Macerie su Macerie – 28/2/22, Un conto molto salato: crisi energetica, guerra, “ritorno” al carbone

Uno degli sconvolgimenti pandemici è stato il cambio di ritmo della produzione globale. Soprattutto nel 2020 il contraccolpo rispetto al virus è stato in prima battuta un rallentamento generale in quasi tutti i settori tranne la grande distribuzione organizzata e i colossi della consegna a domicilio. Tuttavia il Covid-19 ha cambiato anche in linea definitiva il modo di consumare: il boom dell’e-commerce, la casa privata come luogo di socialità, l’abbandono per molti di cinema e posti di ritrovo in favore di un rifugio sempre più massiccio nelle piattaforme digitali (app di incontri, Netflix, software per video-conferincing), non dimenticando l’introduzione del web 3.0 e dell’utilizzo diffuso dell’Intelligenza Artificiale.

Più o meno all’improvviso, a causa dell’impatto epidemico, delle restrizioni e dei nuovi comportamenti sociali di buona parte della popolazione che vive in paesi altamente capitalizzati, l’organizzazione dei flussi che ha caratterizzato gli ultimi vent’anni di globalizzazione feroce e internazionalizzazione del lavoro secondo il delirante modello just in time  ha raggiunto un punto critico. L’aggressività di tale organizzazione è nota ben prima del coronavirus ma proprio con esso alcuni nodi sono venuti definitivamente al pettine e tra questi l’impatto ancor più energivoro di un capitalismo che va digitalizzandosi sotto la maschera di una grande svolta verde.

Già dai primi mesi del 2021, con la ripresa a pieno regime della produzione globale e con i suoi repentini cambiamenti, è non solo tornata massicciamente la richiesta di carbone, petrolio e gas naturale, ma è esponenzialmente cresciuta. I paesi produttori di idrocarburi come il petrolio non sono riusciti ad aumentare l’offerta necessaria e quando la domanda di un bene scarso cresce, secondo le leggi del mercato,  a crescere sono anche i prezzi.  Inoltre i rifornimenti di gas che vengono dalla Russia sono già stati fortemente ridotti in base ai cambiamenti nei trattati commerciali e alcune diatribe geopolitiche intorno all’attivazione del Nord Stream 2, un grande gasdotto che arriva in Germania. A tutto ciò va a unirsi la diminuzione di produttività dei giacimenti di gas, delle centrali idroelettriche ed eoliche dei paesi del nord Europa, e l’impatto delle carbon tax sul prezzo del carbone per disincentivare le emissioni di CO2, o per lo meno questo era l’obiettivo dichiarato solo fino a qualche settimana fa.

La guerra in Ucraina aggiunge non solo un’ulteriore ripercussione alla già critica situazione, ma fa saltare i piani per l’approvvigionamento energetico che la governance europea aveva fatto senza l’oste.

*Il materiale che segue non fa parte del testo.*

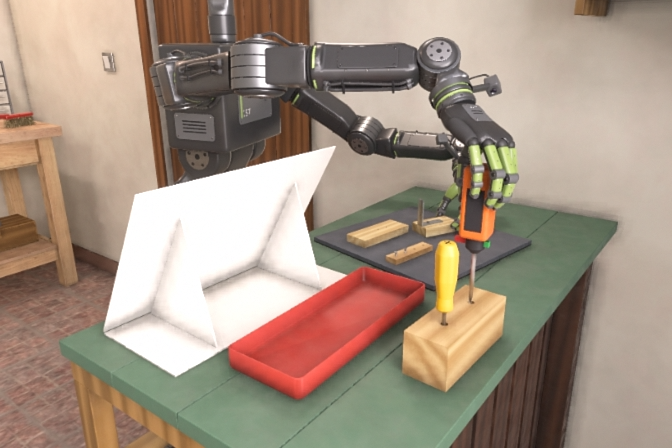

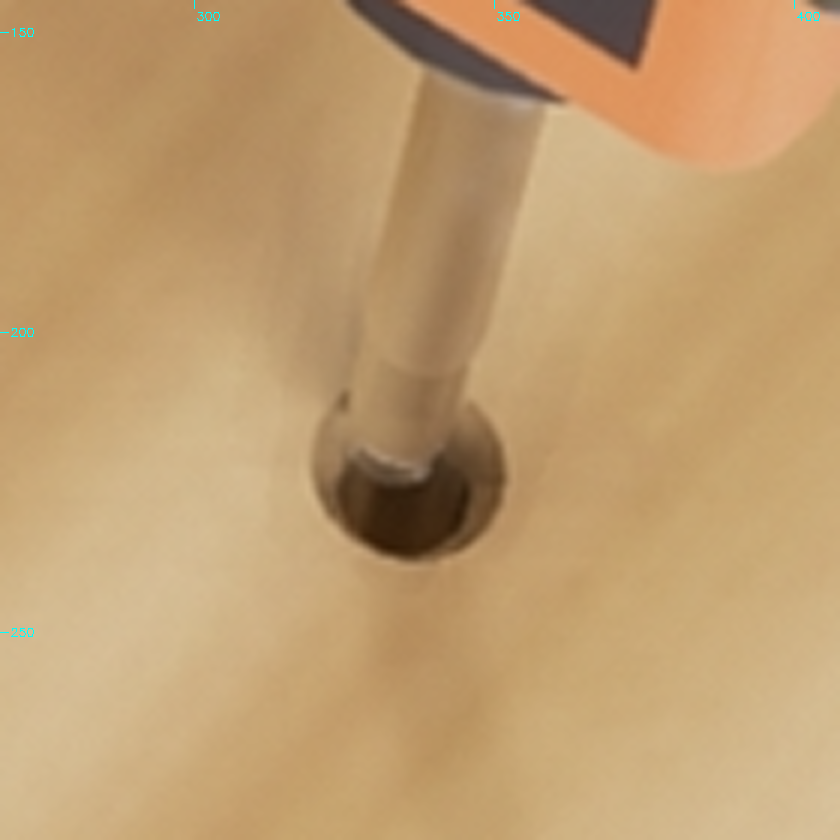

Il cambiamento di paradigma lanciato da Bruxelles per un grande Green New Deal sembra cadere come un castello di carta di fronte alla mancanza di gas russo. I vari paesi UE da paladini del discorso della svolta verde si sono trasformati nel giro di 48h in ponderati sostenitori del ritorno alle fino a ieri cattive centrali a carbone e dell’implementazione massiccia del nucleare, spacciato come la fonte più pulita e gestibile.

La realtà per le persone che vivono governate da questi insani meccanismi diventerà presto ancora più atroce. Con un’energia che diventa sempre più costosa e il cui prezzo definitivo è giocato all’asta del mercato globale, in Italia e in Europa si rischiano oggi blocchi temporanei per risparmiare sulle forniture, ipotesi questa sempre meno remota e già anticipata dai governanti di ogni risma, non per ultimo il premier italiano Mario Draghi.

Indovinate chi sarà a pagare il prezzo più alto di questo razionamento energetico?

Se già il rincaro delle bollette è noto e potrebbe diventare insostenibile nel prossimo anno e non solo per i poveri, non è irrilevante in tutto questo il peso della cosiddetta transizione ecologica e di cosa significhi in realtà: l’energia a carissimo prezzo non sarà certo distribuita equamente ma servirà ad alimentare le infrastrutture della produzione profittevole e quelle del controllo.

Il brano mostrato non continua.